Он не мог произнести ни слова. Он долго не мог отвечать на вопросы товарищей на квартире, куда они приехали. Как объяснишь, что он чувствовал? Он готовил себя вложить все силы в удар, но осознавал, что сил нет, нож тяжел и чужд руке, ноги не держат и проседают под тяжестью его большого тела. И неожиданно, сомнамбулически легко вошел кинжал в живот старика под пуговицей кителя, ведя за собой руку.
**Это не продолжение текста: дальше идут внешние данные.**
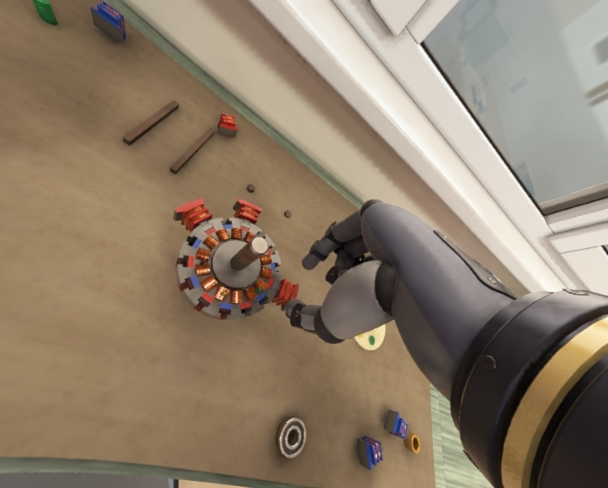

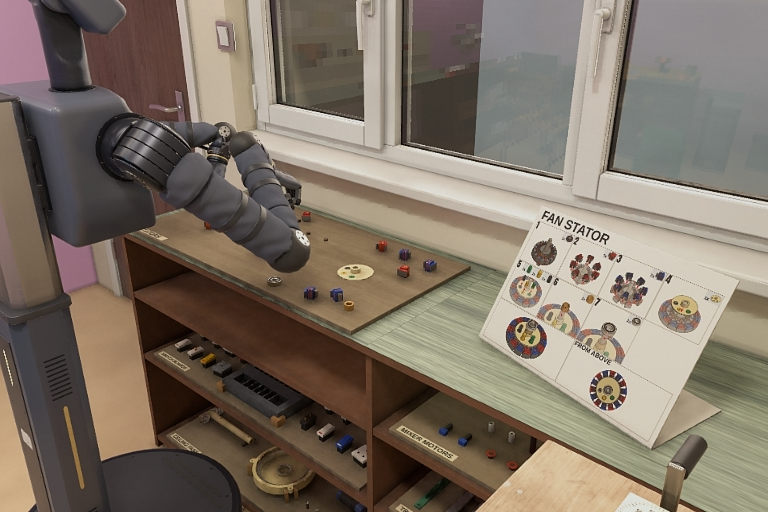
Долго не решался Сергей Кравчинский пойти на такое дело; и только когда дал себя убедить, что акт революционного мщения необходим и товарищи в тюрьмах взывают, погасил в себе сомнения и отважился на убийство. Утром 4 августа он стал в глазах товарищей героем. Террористическое крыло в партии стало одолевать. Бух, присутствовавший на всех совещаниях, констатировал, что «организация после убийства Мезенцева заняла исключительное положение в русском социал-революционном движении».
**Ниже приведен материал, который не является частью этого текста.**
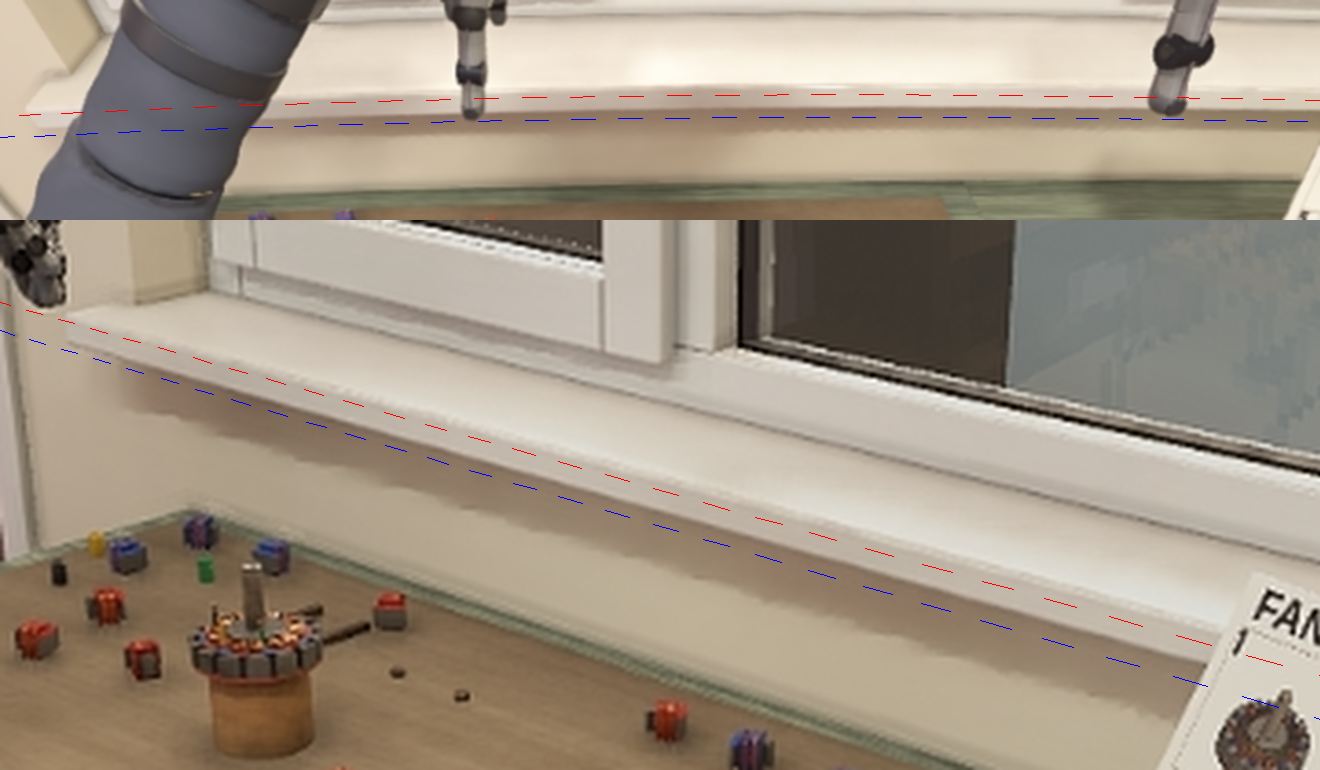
И организация заявила, что никто, кроме нее, не имеет больше права на печатню. Один из руководителей ее, Клеменц, возражавший, кстати, против цареубийства и настаивавший на резкой пропаганде и запугивании чиновников, бросил летучую фразу: «
К тому времени замечено было, что за квартирой слежка; быть может, жильцы ошибались, это был только предлог. По заранее обдуманному плану Черный внезапно подогнал возы, бегом погрузили вещи, обоз долго плутал по улицам, пока не остановился у дома в Саперном переулке. Там была приготовлена новая конспиративная квартира.
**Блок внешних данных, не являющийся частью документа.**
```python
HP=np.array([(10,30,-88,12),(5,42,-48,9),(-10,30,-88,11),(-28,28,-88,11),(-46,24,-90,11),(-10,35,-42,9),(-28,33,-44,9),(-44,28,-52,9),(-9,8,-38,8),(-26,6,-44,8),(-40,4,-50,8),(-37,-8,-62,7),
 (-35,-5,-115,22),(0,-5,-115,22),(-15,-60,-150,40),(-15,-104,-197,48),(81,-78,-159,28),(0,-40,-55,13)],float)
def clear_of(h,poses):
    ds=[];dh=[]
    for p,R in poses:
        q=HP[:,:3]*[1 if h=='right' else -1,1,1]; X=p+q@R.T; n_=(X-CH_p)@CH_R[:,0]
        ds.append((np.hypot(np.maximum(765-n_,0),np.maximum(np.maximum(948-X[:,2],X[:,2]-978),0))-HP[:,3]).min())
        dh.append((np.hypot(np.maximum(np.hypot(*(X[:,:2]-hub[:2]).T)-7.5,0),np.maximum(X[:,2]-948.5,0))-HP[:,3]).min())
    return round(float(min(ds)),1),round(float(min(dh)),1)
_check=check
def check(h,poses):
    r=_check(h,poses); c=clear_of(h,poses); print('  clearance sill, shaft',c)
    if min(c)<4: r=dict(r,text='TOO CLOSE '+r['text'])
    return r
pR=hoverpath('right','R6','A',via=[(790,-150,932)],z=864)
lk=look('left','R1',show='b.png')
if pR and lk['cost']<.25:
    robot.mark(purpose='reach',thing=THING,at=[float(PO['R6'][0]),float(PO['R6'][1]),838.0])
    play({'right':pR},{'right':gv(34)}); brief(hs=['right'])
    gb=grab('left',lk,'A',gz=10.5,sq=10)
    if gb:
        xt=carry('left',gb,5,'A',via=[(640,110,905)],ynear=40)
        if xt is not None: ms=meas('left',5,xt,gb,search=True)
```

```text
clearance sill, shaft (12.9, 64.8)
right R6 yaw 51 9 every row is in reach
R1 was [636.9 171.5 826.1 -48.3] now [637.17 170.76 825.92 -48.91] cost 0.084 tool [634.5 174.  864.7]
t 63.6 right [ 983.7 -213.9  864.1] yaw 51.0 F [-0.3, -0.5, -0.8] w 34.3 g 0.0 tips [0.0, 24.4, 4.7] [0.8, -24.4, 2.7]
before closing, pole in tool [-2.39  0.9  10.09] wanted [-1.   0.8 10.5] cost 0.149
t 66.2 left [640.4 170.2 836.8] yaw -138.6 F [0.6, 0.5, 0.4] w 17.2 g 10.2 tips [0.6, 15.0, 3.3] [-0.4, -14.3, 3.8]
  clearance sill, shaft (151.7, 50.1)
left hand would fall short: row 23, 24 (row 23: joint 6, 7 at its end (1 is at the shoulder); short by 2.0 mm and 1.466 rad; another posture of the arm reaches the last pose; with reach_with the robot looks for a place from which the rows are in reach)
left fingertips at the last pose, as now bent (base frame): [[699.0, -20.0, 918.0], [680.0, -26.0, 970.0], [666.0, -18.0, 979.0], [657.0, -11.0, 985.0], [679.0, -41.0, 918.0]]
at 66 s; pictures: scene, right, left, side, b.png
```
(Трагические события, разыгравшиеся здесь и получившие широкую общественную огласку, описаны Н. Бухом в очерке «Первая типография «Народной воли» и в воспоминаниях С. А. Ивановой-Борейшо. Последняя играла роль хозяйки дома, жены Лысенко. Любопытно, что и ее в Птахе поразила та же черта, что жалостливо подмечена была Людмилой Васильевной: «Когда до нас доходило известие об аресте кого-нибудь из близких людей… он не находил себе места… Запирался в кухню… начинал какую-нибудь хозяйственную суету, столь нелюбимую им в обычное время: чистил самовар или мыл шваброй пол, отчаянно размазывая по углам грязь».)
«Началу» — конец.
На Кирочной это событие встречено было с некоторой растерянностью. «Они уехали, — писала впоследствии Людмила Васильевна, — а мы еще некоторое время жили в этой квартире, приискивая другую, поменьше, да и для виду заботясь о выведении и истреблении пятен от типографской краски. Помню смешанное чувство во мне — сильно было жаль уехавших, и какое-то чувство облегчения испытывали мы после их отъезда, а особенно когда узнали о благополучном их переезде». Все произошло слишком быстро; надо было привыкнуть не прислушиваться к шагам на лестнице и к работе в дальних комнатах. «После отъезда наших жильцов я для занятий переселилась в их комнаты, а кабинет занял Николай, Николаевич Дерюгин. Это был самый близкий и неизменный друг Евграфа Степановича, человек необыкновенный, с громадной силой воли— из бесшабашного кутилы офицера-драгуна усиленным трудом превратившийся в очень образованного, усидчивого, серьезного человека».
Дерюгин учился в институте путей сообщения; его поселение в семье Панютиных имело причиною не одну дружбу с Евграфом; он полюбил сестру Людмилы — Эмилию; вскоре они поженились. (Как видно, он решил подражать своему другу не в одном только стремлении расстаться с армией и учиться.) Наконец, пришло чувство полной независимости. «Итак, мы освобождены от этой жути, и наши нервы не натянуты, как струны, готовые лопнуть. Мы свободны, как птицы, от этой вечной конспирации. Как хорошо!» — восторгалась Людочка, несколько, правда, преувеличивая размеры обретенной свободы.